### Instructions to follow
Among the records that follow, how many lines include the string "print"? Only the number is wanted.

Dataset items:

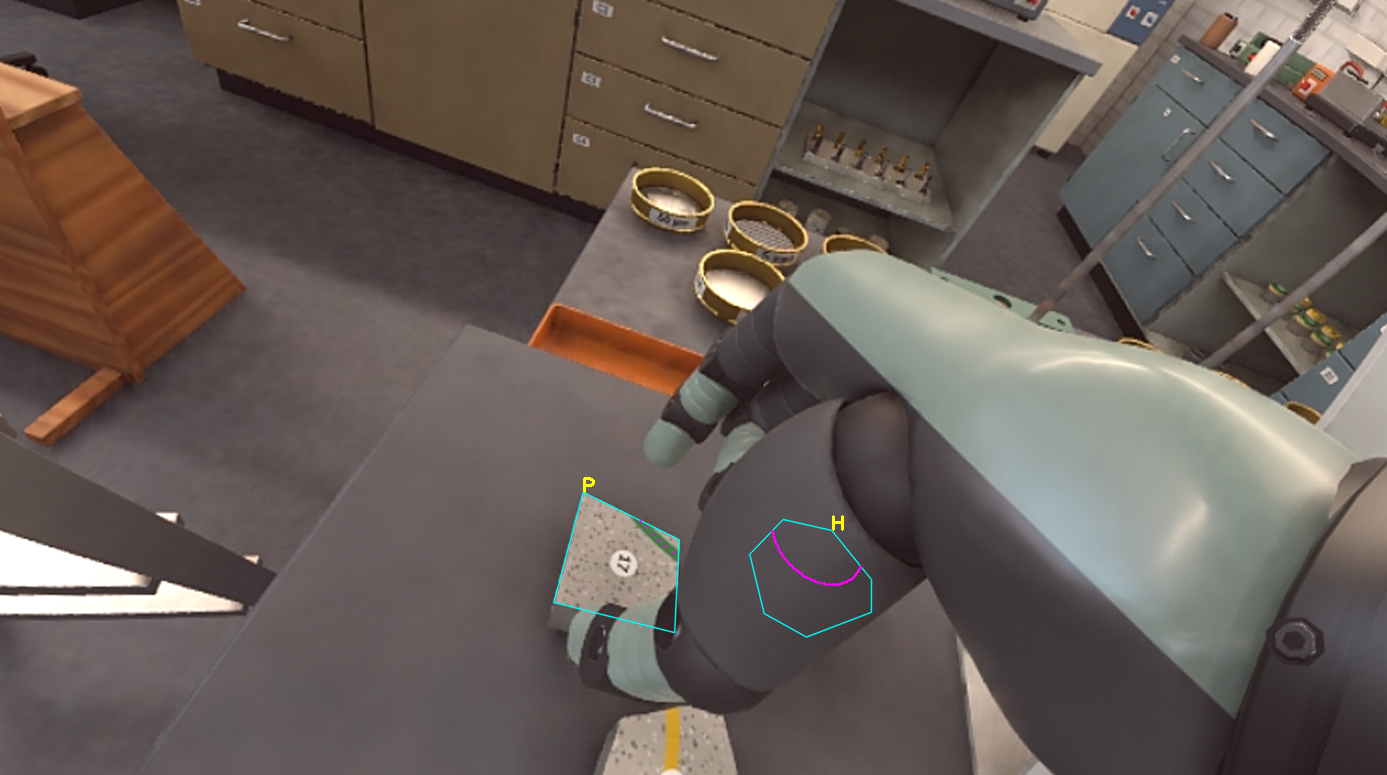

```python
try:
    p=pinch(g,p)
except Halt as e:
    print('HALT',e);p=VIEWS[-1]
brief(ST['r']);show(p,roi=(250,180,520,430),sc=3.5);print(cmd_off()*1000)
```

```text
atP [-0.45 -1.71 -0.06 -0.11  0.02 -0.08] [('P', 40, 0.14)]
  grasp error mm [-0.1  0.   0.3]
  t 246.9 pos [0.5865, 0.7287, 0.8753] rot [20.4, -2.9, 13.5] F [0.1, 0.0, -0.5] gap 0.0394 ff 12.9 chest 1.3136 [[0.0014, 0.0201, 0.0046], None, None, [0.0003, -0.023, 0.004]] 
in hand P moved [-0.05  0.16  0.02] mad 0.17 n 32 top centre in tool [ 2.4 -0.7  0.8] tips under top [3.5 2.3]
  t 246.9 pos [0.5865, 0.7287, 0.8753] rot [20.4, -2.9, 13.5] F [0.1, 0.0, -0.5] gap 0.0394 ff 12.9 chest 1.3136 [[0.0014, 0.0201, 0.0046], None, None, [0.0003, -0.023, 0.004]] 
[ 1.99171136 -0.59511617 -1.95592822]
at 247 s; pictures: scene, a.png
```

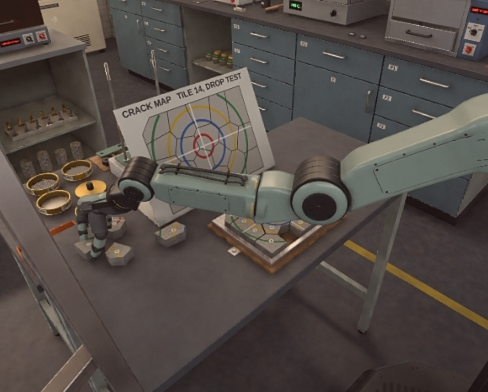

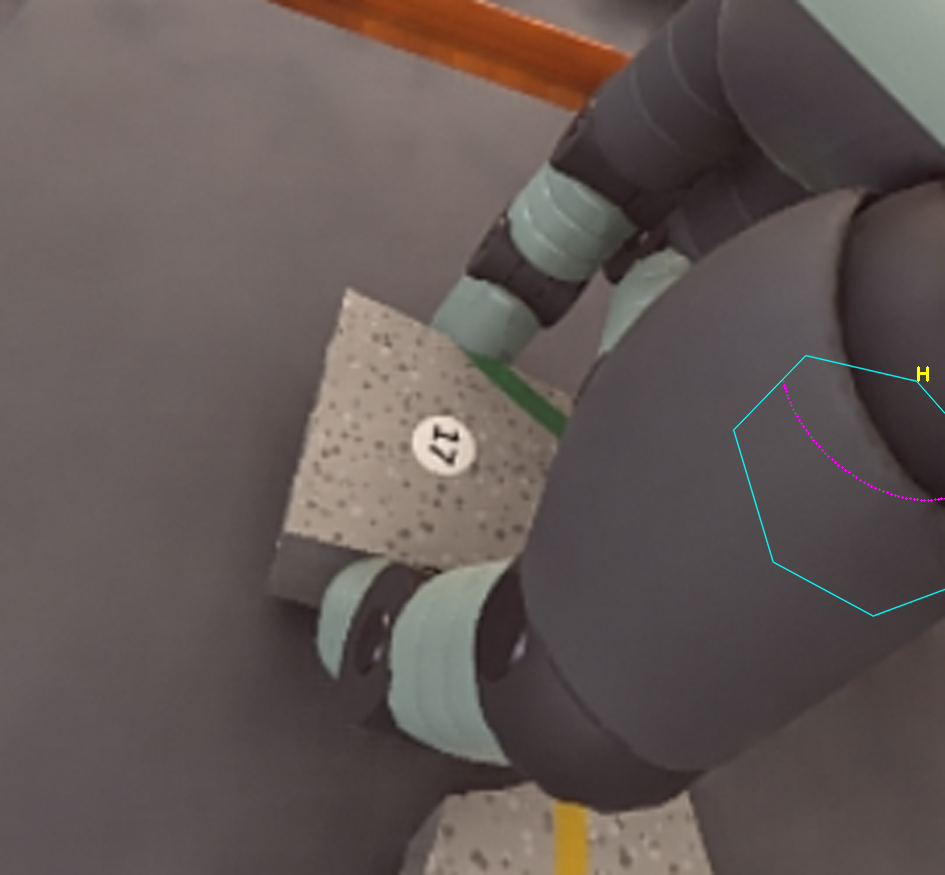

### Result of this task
2